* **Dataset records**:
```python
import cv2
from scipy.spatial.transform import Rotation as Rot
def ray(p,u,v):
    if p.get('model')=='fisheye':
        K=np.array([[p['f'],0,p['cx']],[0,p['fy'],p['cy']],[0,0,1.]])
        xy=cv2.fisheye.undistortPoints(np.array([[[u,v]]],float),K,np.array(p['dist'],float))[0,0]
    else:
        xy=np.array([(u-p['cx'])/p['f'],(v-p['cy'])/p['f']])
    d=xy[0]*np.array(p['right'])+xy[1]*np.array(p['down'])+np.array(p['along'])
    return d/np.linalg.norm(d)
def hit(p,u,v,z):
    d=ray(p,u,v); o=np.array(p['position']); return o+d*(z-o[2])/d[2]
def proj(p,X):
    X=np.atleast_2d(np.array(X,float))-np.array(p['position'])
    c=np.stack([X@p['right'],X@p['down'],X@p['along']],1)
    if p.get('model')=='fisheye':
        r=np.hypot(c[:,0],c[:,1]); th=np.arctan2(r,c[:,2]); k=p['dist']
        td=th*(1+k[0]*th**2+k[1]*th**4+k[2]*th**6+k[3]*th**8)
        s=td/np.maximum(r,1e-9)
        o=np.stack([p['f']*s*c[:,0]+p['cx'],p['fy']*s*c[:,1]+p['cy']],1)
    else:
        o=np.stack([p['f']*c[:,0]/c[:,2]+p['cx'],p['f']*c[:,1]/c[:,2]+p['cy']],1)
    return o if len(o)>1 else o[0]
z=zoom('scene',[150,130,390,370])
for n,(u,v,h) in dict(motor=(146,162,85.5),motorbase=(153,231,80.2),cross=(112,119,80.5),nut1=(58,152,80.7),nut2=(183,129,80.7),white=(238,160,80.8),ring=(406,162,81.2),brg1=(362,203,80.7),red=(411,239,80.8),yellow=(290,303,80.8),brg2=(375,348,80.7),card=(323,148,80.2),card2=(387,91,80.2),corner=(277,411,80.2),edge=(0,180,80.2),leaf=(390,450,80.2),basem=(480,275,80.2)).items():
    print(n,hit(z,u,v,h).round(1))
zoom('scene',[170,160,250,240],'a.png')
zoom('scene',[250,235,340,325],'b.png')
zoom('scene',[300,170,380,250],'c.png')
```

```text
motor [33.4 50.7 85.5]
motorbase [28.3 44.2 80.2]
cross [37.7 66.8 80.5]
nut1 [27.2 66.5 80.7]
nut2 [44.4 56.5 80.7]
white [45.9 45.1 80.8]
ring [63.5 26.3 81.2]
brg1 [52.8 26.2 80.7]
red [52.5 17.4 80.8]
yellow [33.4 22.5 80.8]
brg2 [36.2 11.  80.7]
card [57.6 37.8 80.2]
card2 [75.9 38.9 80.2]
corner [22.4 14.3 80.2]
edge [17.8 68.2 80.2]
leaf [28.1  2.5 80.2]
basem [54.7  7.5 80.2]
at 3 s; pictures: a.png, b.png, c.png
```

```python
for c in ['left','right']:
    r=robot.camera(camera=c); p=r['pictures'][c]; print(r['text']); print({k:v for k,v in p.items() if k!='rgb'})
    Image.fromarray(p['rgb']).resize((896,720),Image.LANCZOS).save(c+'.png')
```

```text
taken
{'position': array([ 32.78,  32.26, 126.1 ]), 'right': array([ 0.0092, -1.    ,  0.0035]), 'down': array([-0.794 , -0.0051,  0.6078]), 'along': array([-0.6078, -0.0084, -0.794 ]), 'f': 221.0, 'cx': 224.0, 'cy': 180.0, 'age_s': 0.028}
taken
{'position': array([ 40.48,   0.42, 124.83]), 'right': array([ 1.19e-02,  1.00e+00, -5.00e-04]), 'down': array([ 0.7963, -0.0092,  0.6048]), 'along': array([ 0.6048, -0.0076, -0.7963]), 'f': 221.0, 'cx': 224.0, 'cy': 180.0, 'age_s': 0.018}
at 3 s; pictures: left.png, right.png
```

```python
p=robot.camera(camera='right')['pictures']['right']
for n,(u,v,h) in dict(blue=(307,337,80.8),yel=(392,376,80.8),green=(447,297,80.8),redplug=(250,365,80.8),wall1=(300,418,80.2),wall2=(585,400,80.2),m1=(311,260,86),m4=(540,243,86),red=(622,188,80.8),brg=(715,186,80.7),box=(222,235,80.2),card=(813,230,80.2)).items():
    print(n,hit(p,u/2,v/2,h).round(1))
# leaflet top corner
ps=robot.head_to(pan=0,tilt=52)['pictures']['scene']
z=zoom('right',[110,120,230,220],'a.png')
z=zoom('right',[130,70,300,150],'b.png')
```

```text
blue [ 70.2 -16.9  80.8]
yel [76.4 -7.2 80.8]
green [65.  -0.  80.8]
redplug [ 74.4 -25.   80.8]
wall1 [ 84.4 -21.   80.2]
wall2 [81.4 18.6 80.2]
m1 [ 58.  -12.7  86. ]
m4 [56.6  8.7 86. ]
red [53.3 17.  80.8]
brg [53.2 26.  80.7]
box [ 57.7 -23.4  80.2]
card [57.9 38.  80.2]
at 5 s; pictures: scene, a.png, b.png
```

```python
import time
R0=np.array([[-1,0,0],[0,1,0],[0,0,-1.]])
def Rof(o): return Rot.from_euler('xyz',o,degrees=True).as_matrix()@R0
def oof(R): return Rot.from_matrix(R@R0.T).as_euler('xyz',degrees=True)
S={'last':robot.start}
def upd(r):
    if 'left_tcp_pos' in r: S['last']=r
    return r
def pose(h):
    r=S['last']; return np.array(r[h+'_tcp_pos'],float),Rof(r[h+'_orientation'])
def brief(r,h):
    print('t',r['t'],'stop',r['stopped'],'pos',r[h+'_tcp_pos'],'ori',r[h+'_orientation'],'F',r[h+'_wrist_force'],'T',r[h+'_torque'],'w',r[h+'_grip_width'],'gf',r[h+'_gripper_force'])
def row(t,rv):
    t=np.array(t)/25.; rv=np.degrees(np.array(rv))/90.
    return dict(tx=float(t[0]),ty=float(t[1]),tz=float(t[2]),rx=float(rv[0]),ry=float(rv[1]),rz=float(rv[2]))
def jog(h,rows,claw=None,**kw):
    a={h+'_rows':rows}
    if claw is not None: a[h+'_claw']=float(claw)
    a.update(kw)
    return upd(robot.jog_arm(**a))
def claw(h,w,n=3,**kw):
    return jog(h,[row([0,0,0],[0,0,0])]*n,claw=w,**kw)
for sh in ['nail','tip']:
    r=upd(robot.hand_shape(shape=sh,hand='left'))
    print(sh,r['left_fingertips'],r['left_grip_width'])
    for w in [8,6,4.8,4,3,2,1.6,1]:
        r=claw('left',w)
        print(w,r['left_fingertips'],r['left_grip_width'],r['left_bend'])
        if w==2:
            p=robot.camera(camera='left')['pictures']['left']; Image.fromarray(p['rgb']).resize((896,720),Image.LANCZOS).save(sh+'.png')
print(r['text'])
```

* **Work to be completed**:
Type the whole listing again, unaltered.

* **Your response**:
```python
import cv2
from scipy.spatial.transform import Rotation as Rot
def ray(p,u,v):
    if p.get('model')=='fisheye':
        K=np.array([[p['f'],0,p['cx']],[0,p['fy'],p['cy']],[0,0,1.]])
        xy=cv2.fisheye.undistortPoints(np.array([[[u,v]]],float),K,np.array(p['dist'],float))[0,0]
    else:
        xy=np.array([(u-p['cx'])/p['f'],(v-p['cy'])/p['f']])
    d=xy[0]*np.array(p['right'])+xy[1]*np.array(p['down'])+np.array(p['along'])
    return d/np.linalg.norm(d)
def hit(p,u,v,z):
    d=ray(p,u,v); o=np.array(p['position']); return o+d*(z-o[2])/d[2]
def proj(p,X):
    X=np.atleast_2d(np.array(X,float))-np.array(p['position'])
    c=np.stack([X@p['right'],X@p['down'],X@p['along']],1)
    if p.get('model')=='fisheye':
        r=np.hypot(c[:,0],c[:,1]); th=np.arctan2(r,c[:,2]); k=p['dist']
        td=th*(1+k[0]*th**2+k[1]*th**4+k[2]*th**6+k[3]*th**8)
        s=td/np.maximum(r,1e-9)
        o=np.stack([p['f']*s*c[:,0]+p['cx'],p['fy']*s*c[:,1]+p['cy']],1)
    else:
        o=np.stack([p['f']*c[:,0]/c[:,2]+p['cx'],p['f']*c[:,1]/c[:,2]+p['cy']],1)
    return o if len(o)>1 else o[0]
z=zoom('scene',[150,130,390,370])
for n,(u,v,h) in dict(motor=(146,162,85.5),motorbase=(153,231,80.2),cross=(112,119,80.5),nut1=(58,152,80.7),nut2=(183,129,80.7),white=(238,160,80.8),ring=(406,162,81.2),brg1=(362,203,80.7),red=(411,239,80.8),yellow=(290,303,80.8),brg2=(375,348,80.7),card=(323,148,80.2),card2=(387,91,80.2),corner=(277,411,80.2),edge=(0,180,80.2),leaf=(390,450,80.2),basem=(480,275,80.2)).items():
    print(n,hit(z,u,v,h).round(1))
zoom('scene',[170,160,250,240],'a.png')
zoom('scene',[250,235,340,325],'b.png')
zoom('scene',[300,170,380,250],'c.png')
```

```text
motor [33.4 50.7 85.5]
motorbase [28.3 44.2 80.2]
cross [37.7 66.8 80.5]
nut1 [27.2 66.5 80.7]
nut2 [44.4 56.5 80.7]
white [45.9 45.1 80.8]
ring [63.5 26.3 81.2]
brg1 [52.8 26.2 80.7]
red [52.5 17.4 80.8]
yellow [33.4 22.5 80.8]
brg2 [36.2 11.  80.7]
card [57.6 37.8 80.2]
card2 [75.9 38.9 80.2]
corner [22.4 14.3 80.2]
edge [17.8 68.2 80.2]
leaf [28.1  2.5 80.2]
basem [54.7  7.5 80.2]
at 3 s; pictures: a.png, b.png, c.png
```

```python
for c in ['left','right']:
    r=robot.camera(camera=c); p=r['pictures'][c]; print(r['text']); print({k:v for k,v in p.items() if k!='rgb'})
    Image.fromarray(p['rgb']).resize((896,720),Image.LANCZOS).save(c+'.png')
```

```text
taken
{'position': array([ 32.78,  32.26, 126.1 ]), 'right': array([ 0.0092, -1.    ,  0.0035]), 'down': array([-0.794 , -0.0051,  0.6078]), 'along': array([-0.6078, -0.0084, -0.794 ]), 'f': 221.0, 'cx': 224.0, 'cy': 180.0, 'age_s': 0.028}
taken
{'position': array([ 40.48,   0.42, 124.83]), 'right': array([ 1.19e-02,  1.00e+00, -5.00e-04]), 'down': array([ 0.7963, -0.0092,  0.6048]), 'along': array([ 0.6048, -0.0076, -0.7963]), 'f': 221.0, 'cx': 224.0, 'cy': 180.0, 'age_s': 0.018}
at 3 s; pictures: left.png, right.png
```

```python
p=robot.camera(camera='right')['pictures']['right']
for n,(u,v,h) in dict(blue=(307,337,80.8),yel=(392,376,80.8),green=(447,297,80.8),redplug=(250,365,80.8),wall1=(300,418,80.2),wall2=(585,400,80.2),m1=(311,260,86),m4=(540,243,86),red=(622,188,80.8),brg=(715,186,80.7),box=(222,235,80.2),card=(813,230,80.2)).items():
    print(n,hit(p,u/2,v/2,h).round(1))
# leaflet top corner
ps=robot.head_to(pan=0,tilt=52)['pictures']['scene']
z=zoom('right',[110,120,230,220],'a.png')
z=zoom('right',[130,70,300,150],'b.png')
```

```text
blue [ 70.2 -16.9  80.8]
yel [76.4 -7.2 80.8]
green [65.  -0.  80.8]
redplug [ 74.4 -25.   80.8]
wall1 [ 84.4 -21.   80.2]
wall2 [81.4 18.6 80.2]
m1 [ 58.  -12.7  86. ]
m4 [56.6  8.7 86. ]
red [53.3 17.  80.8]
brg [53.2 26.  80.7]
box [ 57.7 -23.4  80.2]
card [57.9 38.  80.2]
at 5 s; pictures: scene, a.png, b.png
```

```python
import time
R0=np.array([[-1,0,0],[0,1,0],[0,0,-1.]])
def Rof(o): return Rot.from_euler('xyz',o,degrees=True).as_matrix()@R0
def oof(R): return Rot.from_matrix(R@R0.T).as_euler('xyz',degrees=True)
S={'last':robot.start}
def upd(r):
    if 'left_tcp_pos' in r: S['last']=r
    return r
def pose(h):
    r=S['last']; return np.array(r[h+'_tcp_pos'],float),Rof(r[h+'_orientation'])
def brief(r,h):
    print('t',r['t'],'stop',r['stopped'],'pos',r[h+'_tcp_pos'],'ori',r[h+'_orientation'],'F',r[h+'_wrist_force'],'T',r[h+'_torque'],'w',r[h+'_grip_width'],'gf',r[h+'_gripper_force'])
def row(t,rv):
    t=np.array(t)/25.; rv=np.degrees(np.array(rv))/90.
    return dict(tx=float(t[0]),ty=float(t[1]),tz=float(t[2]),rx=float(rv[0]),ry=float(rv[1]),rz=float(rv[2]))
def jog(h,rows,claw=None,**kw):
    a={h+'_rows':rows}
    if claw is not None: a[h+'_claw']=float(claw)
    a.update(kw)
    return upd(robot.jog_arm(**a))
def claw(h,w,n=3,**kw):
    return jog(h,[row([0,0,0],[0,0,0])]*n,claw=w,**kw)
for sh in ['nail','tip']:
    r=upd(robot.hand_shape(shape=sh,hand='left'))
    print(sh,r['left_fingertips'],r['left_grip_width'])
    for w in [8,6,4.8,4,3,2,1.6,1]:
        r=claw('left',w)
        print(w,r['left_fingertips'],r['left_grip_width'],r['left_bend'])
        if w==2:
            p=robot.camera(camera='left')['pictures']['left']; Image.fromarray(p['rgb']).resize((896,720),Image.LANCZOS).save(sh+'.png')
print(r['text'])
```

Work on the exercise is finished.